Technically, Kubernetes is an integrated solution. The design is excellent. It can be regarded as the design paradigm of distributed system. Google has deep experience in this aspect. The drawback is that it is a bit complicated, and there are still many problems before this year, including performance issues, compatibility of large version, deployment complexity, etc. of course, it is basically solved now.
Mesos is available before Docker. It's resource management of distributed system itself. Mesos is flexible, and it can support various systems, including Spark. Marathon is based on Mesos to implement the choreography function.
We considered container in the middle of last year, and our final choice was Marathon/Mesos. One reason is that the previous Jenkins container has been used in Marathon/Mesos, some experience. On the other hand, the scheme is easy to integrate with the current architecture. Kubernetes is too complex and migrated to change the architecture too much.
7. the container of almond
The architecture of our container is this:
All applications run on Mesos Slave in a container way, and Mesos Master manages the Mesos Slave server in a unified way.
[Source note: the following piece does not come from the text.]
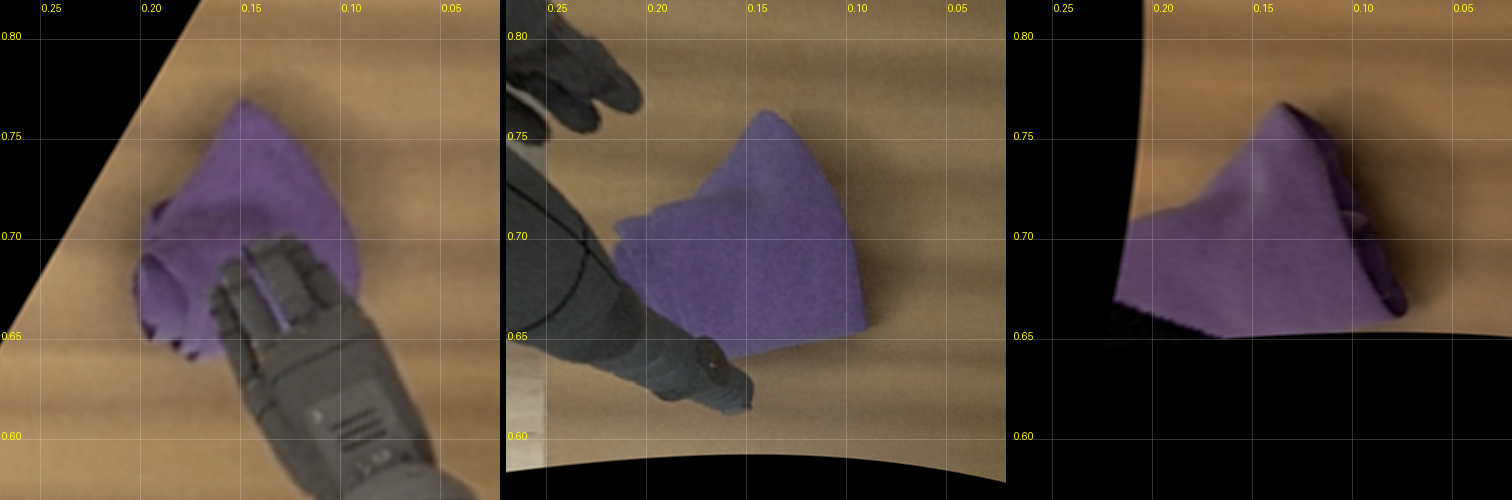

Marathon dispatch containers through Mesos to publish, upgrade, expand and so on. Calico is a network solution for Docker, which implements the interconnection between a container, a IP and a container. In the upper right-hand part, we basically retained our previous micro service architecture, but just used for service discovery and registration of Consul Agent instead of Registrator.
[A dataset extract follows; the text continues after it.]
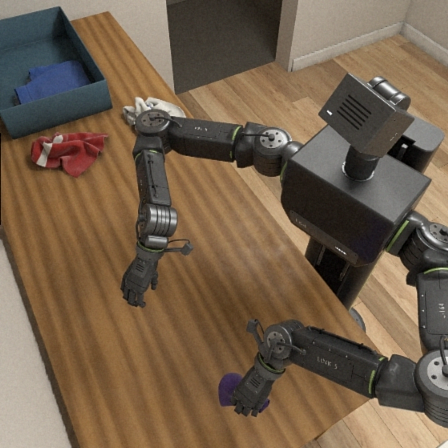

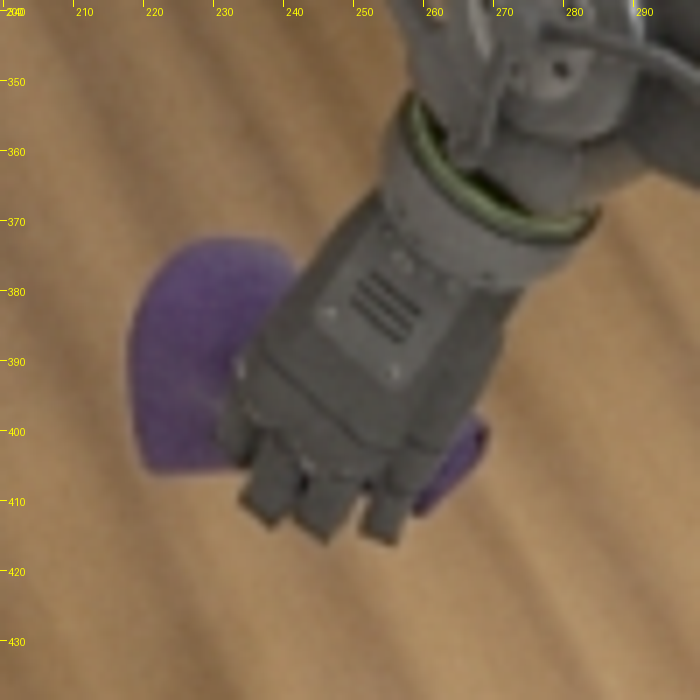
At the same time, our CI/CD has also been adjusted accordingly.
Jenkins itself is also container - based, which will be compiled and packaged in the container of Mesos Slave. The application will be packaged in the Docker image and uploaded to our mirror warehouse Harbor. When deployed, Jenkins calls the interface of Marathon to deploy, and Marathon applies for resources from Mesos. When deployed, Mesos downloads the corresponding application mirrors from Harbor and runs according to configuration.
With this system, it's easy to create applications and extend applications. Create application by Dockerfile and Jenkins to create the mirror, and then in the Marathon interface, only need to prepare a Json configuration (can also configure Form), specify the resources, the number of instances, mirroring, network, health examination, environment variables, you can quickly launch a new application.
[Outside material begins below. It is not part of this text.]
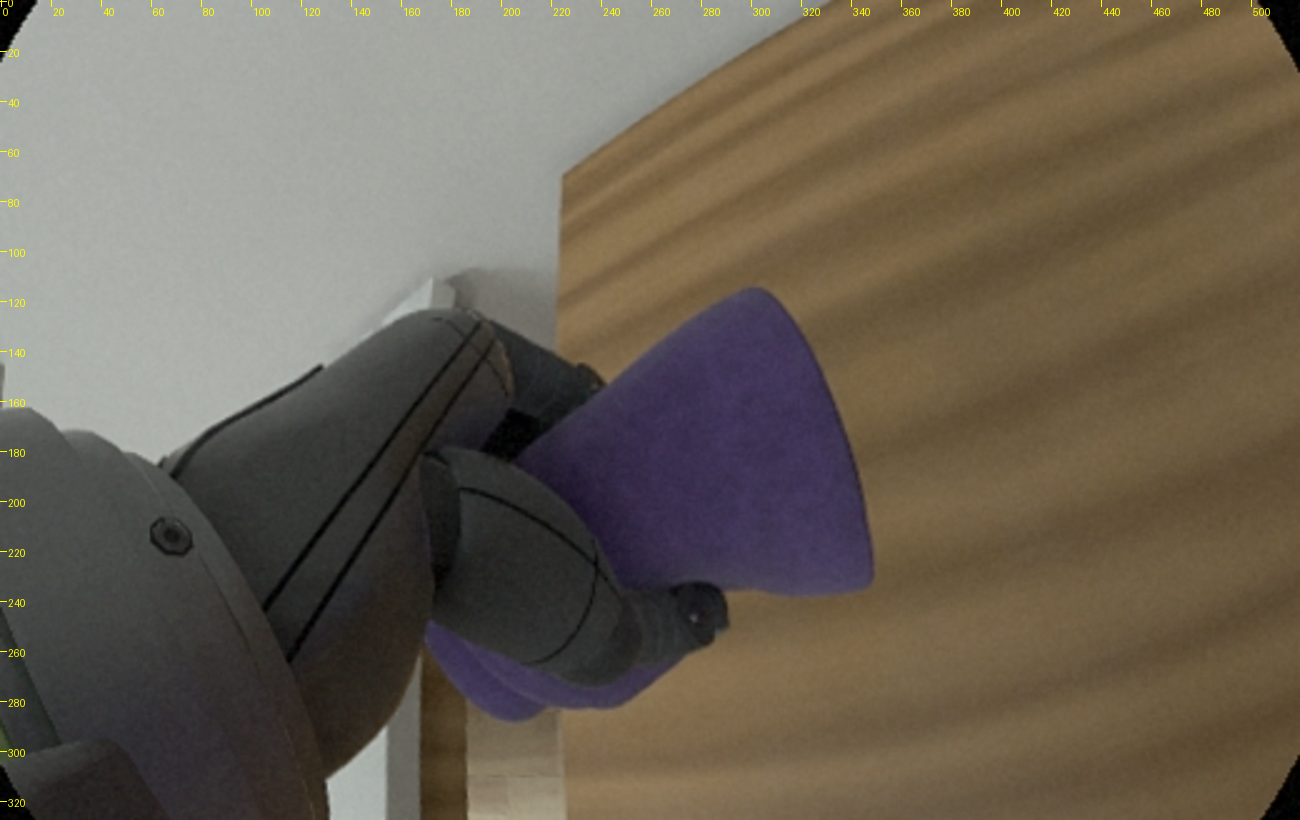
Sometimes we need to prepare a spike activity or push millions of users. We need to increase the application instance, and just adjust a number at the Marathon interface.
In addition to container layout and CI/CD, there are two basic things. One is a unified log platform based on ELK, the other is a monitoring alarm platform based on Open-Falcon, StatsD, Graphite and Grafana. The general structure is as follows, and there will be a special opportunity to write the article in the future.
Finally, the composition of our entire platform is this:
8. container summary
So far, these are the existing infrastructure of the basic platform for almond. Through this system, we improved the resource utilization rate. When we just migrated to the container environment, we only used the original 6 or 70% cloud servers. And we have greatly strengthened our ability to automate operation and maintenance, and improve our service monitoring.
But there are many problems in this system.
- New server nodes still need some handwork.
- The allocation of containers, environment, etc. is scattered everywhere, the lack of effective management.
- Support for stateful application is not good.
- There are some redundancies in the system, such as Zookeeper, Etcd, and Consul.
- Automatic expansion is not supported.
- Some of the infrastructure is not container.
We will continue to evolve in the future, perhaps when the time is ripe, without excluding the container services that will migrate to the public cloud, or to build a Kubernetes cluster.